2. If not, does the reasoning of the Court in Jiminez, as to a contemporaneous period of driving preceding the impact, survive the amended version of s 52A and apply to determining the time of impact in respect of the circumstances of aggravation?
[9]
An historical analysis of the development of s 52A of the Act and previous judicial decisions
It appears to me that the ruling sought by this Motion turns upon the interpretation of two phrases.

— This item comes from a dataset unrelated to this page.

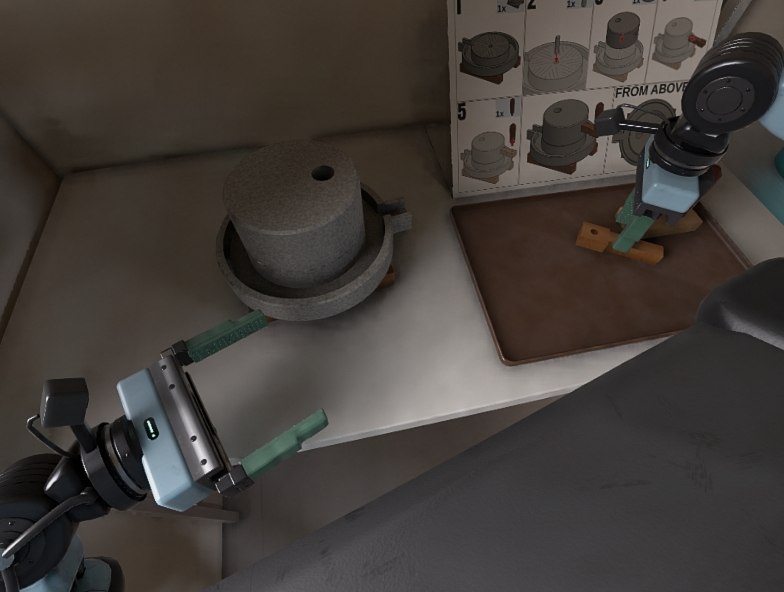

In order to understand the use of the phrases contained within s 52A it is important to understand the development of the law concerning dangerous or culpable driving in the context of both the development and scope of the terms "at the time of the impact" and "the impact of the vehicle with another vehicle or an object in, or near which the person is at the time of the impact". I have considered the development of statute chronologically together with the analysis in the common law.
The insertion of s 52A into the Crimes Act 1900 in 1951 created a new offence dealing with a category of blameworthy driving where it resulted in death or very serious injury, considered to be a lesser category of offence to murder or manslaughter. Prior to that time the concept of driving dangerously was incorporated within the Motor Traffic Act 1909 which adopted the language of the UK Motor Car Act 1903. As was recognised by Owen J in Attorney-General v Bindoff (1953) 53 SR (NSW) 489 at 490, the purpose for the introduction of the provision was to overcome the reluctance of juries to convict drivers for murder, manslaughter or grievous bodily harm and to introduce a law "in the hope and expectation that some check might thereby be placed upon dangerous driving".
The provision introduced by the 1951 amendment to the Act used the language of "where the death of any person is occasioned through the impact with a motor vehicle". It did not refer to the secondary impacts which could be causative of death.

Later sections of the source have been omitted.